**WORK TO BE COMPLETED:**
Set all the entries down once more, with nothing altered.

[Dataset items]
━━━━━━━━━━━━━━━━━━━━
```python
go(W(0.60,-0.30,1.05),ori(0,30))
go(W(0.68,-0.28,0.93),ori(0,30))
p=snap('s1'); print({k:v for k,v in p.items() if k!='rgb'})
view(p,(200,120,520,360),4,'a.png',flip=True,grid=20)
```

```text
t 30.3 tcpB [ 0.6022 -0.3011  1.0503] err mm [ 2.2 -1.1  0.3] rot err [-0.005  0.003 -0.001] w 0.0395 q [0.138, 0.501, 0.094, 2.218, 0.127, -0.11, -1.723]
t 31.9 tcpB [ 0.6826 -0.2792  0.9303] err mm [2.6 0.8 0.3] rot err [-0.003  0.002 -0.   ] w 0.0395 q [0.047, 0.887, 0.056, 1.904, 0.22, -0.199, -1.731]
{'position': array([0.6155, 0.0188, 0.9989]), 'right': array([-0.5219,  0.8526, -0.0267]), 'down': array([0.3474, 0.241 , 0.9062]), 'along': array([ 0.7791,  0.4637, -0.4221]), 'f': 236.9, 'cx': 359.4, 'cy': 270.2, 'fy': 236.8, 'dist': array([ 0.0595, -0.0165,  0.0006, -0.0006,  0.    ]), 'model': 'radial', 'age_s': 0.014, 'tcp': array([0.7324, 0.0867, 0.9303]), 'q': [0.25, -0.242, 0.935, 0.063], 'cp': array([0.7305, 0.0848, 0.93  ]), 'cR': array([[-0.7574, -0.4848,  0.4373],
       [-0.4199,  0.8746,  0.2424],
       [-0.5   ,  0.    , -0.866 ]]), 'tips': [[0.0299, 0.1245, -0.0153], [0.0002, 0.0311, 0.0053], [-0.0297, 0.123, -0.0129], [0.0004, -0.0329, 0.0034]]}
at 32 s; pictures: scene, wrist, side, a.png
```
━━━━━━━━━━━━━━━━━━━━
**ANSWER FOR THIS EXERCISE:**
```python
go(W(0.60,-0.30,1.05),ori(0,30))
go(W(0.68,-0.28,0.93),ori(0,30))
p=snap('s1'); print({k:v for k,v in p.items() if k!='rgb'})
view(p,(200,120,520,360),4,'a.png',flip=True,grid=20)
```

```text
t 30.3 tcpB [ 0.6022 -0.3011  1.0503] err mm [ 2.2 -1.1  0.3] rot err [-0.005  0.003 -0.001] w 0.0395 q [0.138, 0.501, 0.094, 2.218, 0.127, -0.11, -1.723]
t 31.9 tcpB [ 0.6826 -0.2792  0.9303] err mm [2.6 0.8 0.3] rot err [-0.003  0.002 -0.   ] w 0.0395 q [0.047, 0.887, 0.056, 1.904, 0.22, -0.199, -1.731]
{'position': array([0.6155, 0.0188, 0.9989]), 'right': array([-0.5219,  0.8526, -0.0267]), 'down': array([0.3474, 0.241 , 0.9062]), 'along': array([ 0.7791,  0.4637, -0.4221]), 'f': 236.9, 'cx': 359.4, 'cy': 270.2, 'fy': 236.8, 'dist': array([ 0.0595, -0.0165,  0.0006, -0.0006,  0.    ]), 'model': 'radial', 'age_s': 0.014, 'tcp': array([0.7324, 0.0867, 0.9303]), 'q': [0.25, -0.242, 0.935, 0.063], 'cp': array([0.7305, 0.0848, 0.93  ]), 'cR': array([[-0.7574, -0.4848,  0.4373],
       [-0.4199,  0.8746,  0.2424],
       [-0.5   ,  0.    , -0.866 ]]), 'tips': [[0.0299, 0.1245, -0.0153], [0.0002, 0.0311, 0.0053], [-0.0297, 0.123, -0.0129], [0.0004, -0.0329, 0.0034]]}
at 32 s; pictures: scene, wrist, side, a.png
```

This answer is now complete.